Au regard de ces faits, la Cour a estimé que les décisions prises contre le Mali sont illégales. Ainsi, sans ambages, elle conclut : « les décisions incriminées ont été prises sans fondement légal et en dehors du système normatif communautaire UEMOA doivent être déclarées illégales et encourir l’annulation », soutenant que la décision de l’UEMOA est « dépourvue de base légale ».
Toutefois, la Cour a limité les effets de cette annulation dans le temps afin de préserver la stabilité juridique de l’Union. S’appuyant sur l’article 10 du Protocole additionnel n°1 et sur sa jurisprudence (arrêt n°1/2006 du 5 avril 2006), elle rappelle que : « L’organe de l’Union dont émane l’acte annulé est tenu de prendre les mesures que comporte l’exécution de l’arrêt de la Cour de justice. Celle-ci a la faculté d’indiquer les effets des actes annulés qui doivent être considérés comme définitifs. »

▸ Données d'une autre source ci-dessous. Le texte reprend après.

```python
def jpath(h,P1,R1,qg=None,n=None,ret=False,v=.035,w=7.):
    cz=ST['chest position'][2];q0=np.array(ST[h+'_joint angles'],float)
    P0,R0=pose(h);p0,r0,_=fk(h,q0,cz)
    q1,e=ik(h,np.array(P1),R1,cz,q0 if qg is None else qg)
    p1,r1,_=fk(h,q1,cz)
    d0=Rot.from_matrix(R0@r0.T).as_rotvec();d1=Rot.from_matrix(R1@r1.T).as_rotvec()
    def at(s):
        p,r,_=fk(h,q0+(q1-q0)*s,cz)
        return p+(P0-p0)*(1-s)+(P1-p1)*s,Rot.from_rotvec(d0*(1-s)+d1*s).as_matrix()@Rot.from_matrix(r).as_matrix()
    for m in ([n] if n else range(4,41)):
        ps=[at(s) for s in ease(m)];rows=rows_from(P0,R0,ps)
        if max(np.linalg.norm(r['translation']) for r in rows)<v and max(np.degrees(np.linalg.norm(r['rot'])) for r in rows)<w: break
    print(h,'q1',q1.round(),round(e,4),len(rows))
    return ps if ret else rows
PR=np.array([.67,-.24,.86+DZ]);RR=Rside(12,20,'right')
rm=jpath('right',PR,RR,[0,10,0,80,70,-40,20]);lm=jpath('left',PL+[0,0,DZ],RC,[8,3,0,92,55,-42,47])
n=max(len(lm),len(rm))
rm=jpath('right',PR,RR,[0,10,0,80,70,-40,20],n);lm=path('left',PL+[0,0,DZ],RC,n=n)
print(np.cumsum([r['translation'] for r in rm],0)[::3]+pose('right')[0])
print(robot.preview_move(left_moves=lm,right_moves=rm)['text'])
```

La Cour précise par ailleurs : « Si l’annulation prononcée produisait ses entiers effets, elle atteindrait les actes pris par l’Union notamment des Directives, Règlements et Décisions du Conseil des Ministres statutaire ».
En conséquence, elle décide que les effets de la nullité de la décision attaquée courent à compter du présent arrêt.
Depuis l’annonce des sanctions, les autorités de la transition avaient vigoureusement contesté leur légalité, estimant qu’elles relevaient davantage d’un rapport de force politique, d’une instrumentalisation des sanctions. L’arrêt de la Cour vient aujourd’hui de donner raison au Mali.